И, быстро отвечая новым потребностям эпохи, научная фантастика метнулась от неумеренного восхваления достижений науки и техники к столь же неумеренному осуждению их успехов. Валом повалили рассказы, повести, романы и пьесы-предупреждения. Всячески расписывались те недостатки, те провалы, те, наконец, ужасы, которые несет с собой дальнейший технический прогресс. Модой стало не восхвалять прогресс, как было еще недавно, а все свирепей, все изощренней хулить его. На апологетов будущего смотрели как на недомысленников — даже желторотые писательские юнцы, только пробующие себя на бумаге и ничего важного не создавшие и даже вообще не умеющие создавать. Все их художественные усилия направлялись на то, чтобы выискать в нашей жизни — особенно грядущей, это было всего легче, ибо черт ее знает, какой она будет, эта грядущая жизнь, — что-нибудь, достойное хотя бы простой ругни, а всего лучше — верх успеха — внушающее омерзение и ужас. Вот смотрите, честно предупреждаем, что вас ждет, — таков был боевой клич этих творцов литературы, в большинстве так и не сотворивших ничего литературно важного. (В этом круге особняком стоят по своим художественным достоинствам «Письма мертвого человека» В. Рыбакова.)
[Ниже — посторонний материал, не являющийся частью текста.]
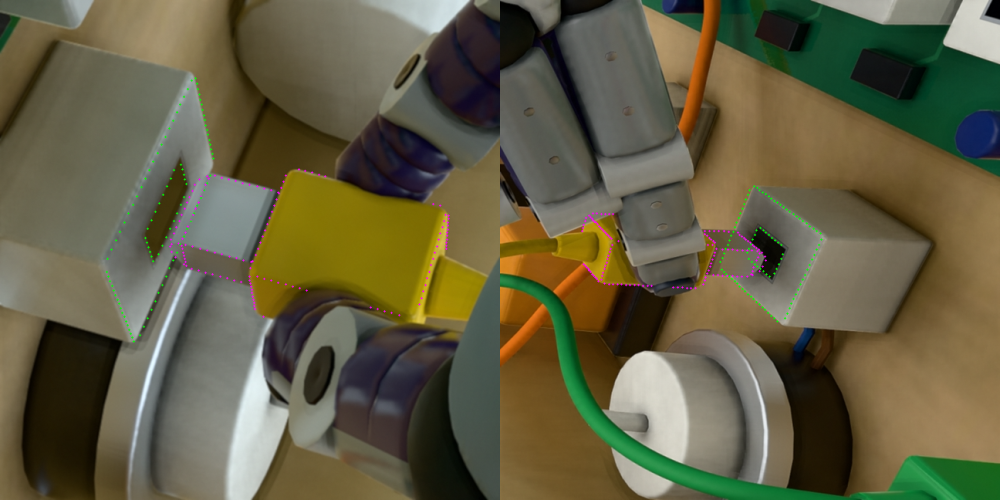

В хлынувшем потоке «книг предупреждения» таилось два имманентных недостатка, которые неизбежно должны были проявиться. И проявление их привело к нынешнему, все усиливающемуся оскудению этого литературного направления.

Первый — чисто профессиональный, простая особенность литературного мастерства. Ужасы легче писать, чем благолепие. Крушения, муки, страдания, неудачи гораздо сильнее действуют на психику читателя, чем спокойная жизнь. Попробуйте прочитать большой роман о любви, где нет житейской драмы — сплошное благополучие от первого собственного поцелуя до счастливого замужества последней внучки. Только устойчивые любители литературы дотянут до середины такой книги. Но если на первых же страницах страстная любовь не встречает взаимности, если на следующих страницах сплошная ревность, измены, ссоры, стычки и — особенно — попытки решить жизненные передряги и недодряги ножом, пистолетом или ядом — нет, от подобной книги не оторваться, ее нужно проглотить!
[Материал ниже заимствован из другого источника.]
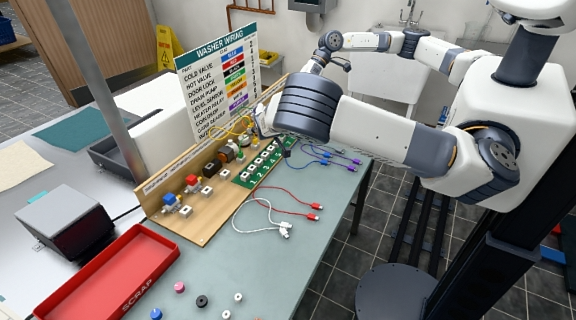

Таким образом, живописание ужасов, предупреждение о грядущих бедах не только облегчало сам писательский труд, но и гарантировало читательский успех. Эта дорога была легче любой другой, и на нее устремились чурающиеся трудных путей. Самые малоодаренные оживились, ибо малоодаренные всегда ищут путей полегче. А это означало, что художественный уровень такой литературы благодаря вторжению посредственностей должен был неминуемо снижаться. И результатом этого могло быть только одно — снижение читательского интереса и спроса. Художественная фантастика этого направления из искусства снова превращалась в чтиво.

Вторая имманентная особенность литературы предупреждения гораздо сложней, хоть ее отрицательное действие вряд ли меньше. Как и литература восхваления НТР, она эксплуатирует успехи прогресса, но только разыскивает в них не положительные, а отрицательные черты. Следовательно, как и хвалебная научная фантастика, она неотделима от того же сюжетного антуража — великих открытий и изобретений, перемен в материальном быту, связанных с ними катаклизмов в обществе и душах людей. НТР породила множество новых сюжетов и фабул. Но количество их не безгранично. Появляются повторения и заимствования. Гроссбух тем и сюжетов в фантастике, составленный Генрихом Альтовым, уже лет пятнадцать назад показывал, что давно наступило насыщение всей фантастики однотипными техническими коллизиями и повторяющимися открытиями. Интерес к ним естественно падал не только когда они восхваляли прогресс, но и когда предупреждали о грядущих бедствиях.

Фантастическая «литература предупреждения» тоже подошла к своему закату.

Вся так называемая научная фантастика впала в затяжной кризис.